Semipalmated Sandpiper (Left) and Western Sandpiper - Boundary Bay, 104 St. Delta BC

Here's a closer look at the Semi:
Semipalmated Sandpiper - Boundary Bay, 104 St. Delta BC - 2017 Bird # 190

For a brief period, I had two slightly larger sandpipers in front of me. The long wing projection is a good identifier for this species.

Baird's Sandpiper - Boundary Bay, 104 St. Delta BC

The last bird I saw was a Dunlin, a much larger bird with a very long bill.

Dunlin - Boundary Bay, 104 St. Delta BC

August 14th - Boundary Bay

I did a whole lot of walking to get the three photos below.  Actually this Eagle was right by the parking lot at the Airpark at 104 St. The walking happened after the photo.

Bald Eagle - Boundary Bay, 104 St. Delta BC

For a while I had this identified as a Semipalmated Plover, but I've changed my mind to Killdeer.
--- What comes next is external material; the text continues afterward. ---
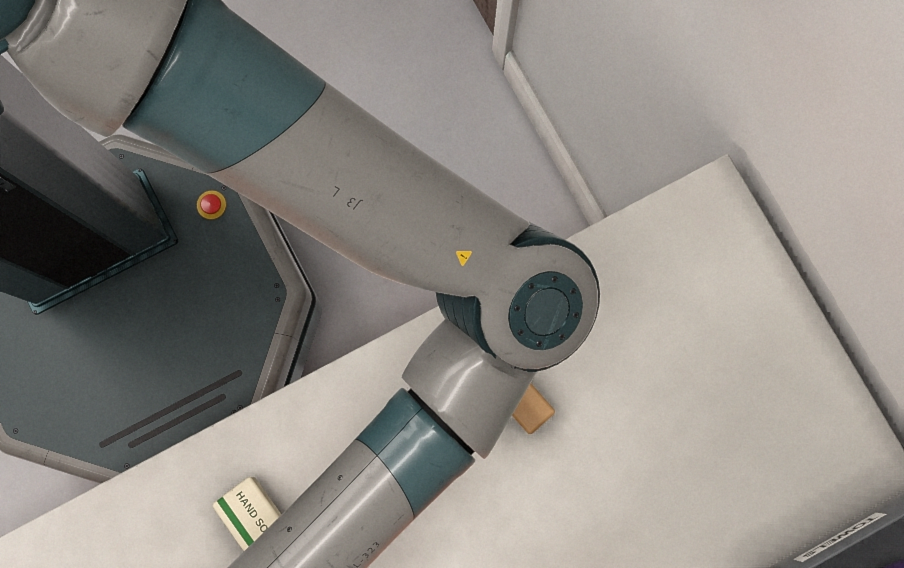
That was my impression at the time, and the other photos I have look more like a Killdeer.

Killdeer - Boundary Bay, 96 St. Delta BC

The last bird is a Pectoral Sandpiper, normally quite common along Boundary Bay.  This is the only one I've seen this year.

Pectoral Sandpiper - Boundary Bay, 96 St. Delta BC

That was it for August, there'd be some more shorebirds in September.